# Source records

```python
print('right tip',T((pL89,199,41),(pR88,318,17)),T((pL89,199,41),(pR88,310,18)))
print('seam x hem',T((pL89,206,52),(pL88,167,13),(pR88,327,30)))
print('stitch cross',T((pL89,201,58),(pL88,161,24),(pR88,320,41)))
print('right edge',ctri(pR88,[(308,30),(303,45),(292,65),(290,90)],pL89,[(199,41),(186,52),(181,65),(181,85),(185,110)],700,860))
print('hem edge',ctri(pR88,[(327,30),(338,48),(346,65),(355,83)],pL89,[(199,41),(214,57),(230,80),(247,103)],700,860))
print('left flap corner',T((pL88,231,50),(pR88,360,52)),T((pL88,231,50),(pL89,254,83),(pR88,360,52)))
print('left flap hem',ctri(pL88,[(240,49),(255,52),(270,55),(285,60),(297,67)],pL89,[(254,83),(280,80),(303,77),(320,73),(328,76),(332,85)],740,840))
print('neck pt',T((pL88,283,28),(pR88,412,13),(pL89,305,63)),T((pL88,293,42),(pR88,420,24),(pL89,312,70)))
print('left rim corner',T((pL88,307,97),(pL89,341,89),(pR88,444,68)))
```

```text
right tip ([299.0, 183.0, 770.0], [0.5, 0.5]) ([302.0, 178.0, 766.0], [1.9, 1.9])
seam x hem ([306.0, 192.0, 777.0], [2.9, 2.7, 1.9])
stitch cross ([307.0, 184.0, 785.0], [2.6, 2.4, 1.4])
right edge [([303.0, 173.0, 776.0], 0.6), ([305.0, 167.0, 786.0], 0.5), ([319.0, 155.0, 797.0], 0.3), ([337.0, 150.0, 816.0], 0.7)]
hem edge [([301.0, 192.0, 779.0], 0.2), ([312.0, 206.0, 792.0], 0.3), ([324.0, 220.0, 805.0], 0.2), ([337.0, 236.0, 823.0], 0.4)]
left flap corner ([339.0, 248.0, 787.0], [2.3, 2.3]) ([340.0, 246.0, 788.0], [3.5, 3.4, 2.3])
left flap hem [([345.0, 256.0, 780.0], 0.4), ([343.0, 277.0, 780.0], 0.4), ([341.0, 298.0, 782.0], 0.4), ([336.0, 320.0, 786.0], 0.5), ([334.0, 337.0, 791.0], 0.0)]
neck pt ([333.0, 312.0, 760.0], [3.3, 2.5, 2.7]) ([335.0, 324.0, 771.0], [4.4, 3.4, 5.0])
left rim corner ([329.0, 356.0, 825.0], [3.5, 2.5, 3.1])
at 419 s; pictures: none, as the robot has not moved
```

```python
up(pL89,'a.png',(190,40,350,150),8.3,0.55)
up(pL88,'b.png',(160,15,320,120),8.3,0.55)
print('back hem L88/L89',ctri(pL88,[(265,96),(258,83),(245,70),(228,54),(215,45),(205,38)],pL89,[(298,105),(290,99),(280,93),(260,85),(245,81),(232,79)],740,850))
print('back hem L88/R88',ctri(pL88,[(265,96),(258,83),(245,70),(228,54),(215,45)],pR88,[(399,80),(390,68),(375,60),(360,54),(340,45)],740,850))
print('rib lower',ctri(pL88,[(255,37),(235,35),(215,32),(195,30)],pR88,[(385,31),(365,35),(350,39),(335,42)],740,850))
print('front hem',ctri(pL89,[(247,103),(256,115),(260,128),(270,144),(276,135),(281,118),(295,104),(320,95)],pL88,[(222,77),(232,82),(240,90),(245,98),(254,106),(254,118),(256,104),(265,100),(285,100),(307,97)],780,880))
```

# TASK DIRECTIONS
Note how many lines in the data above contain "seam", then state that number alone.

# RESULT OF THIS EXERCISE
2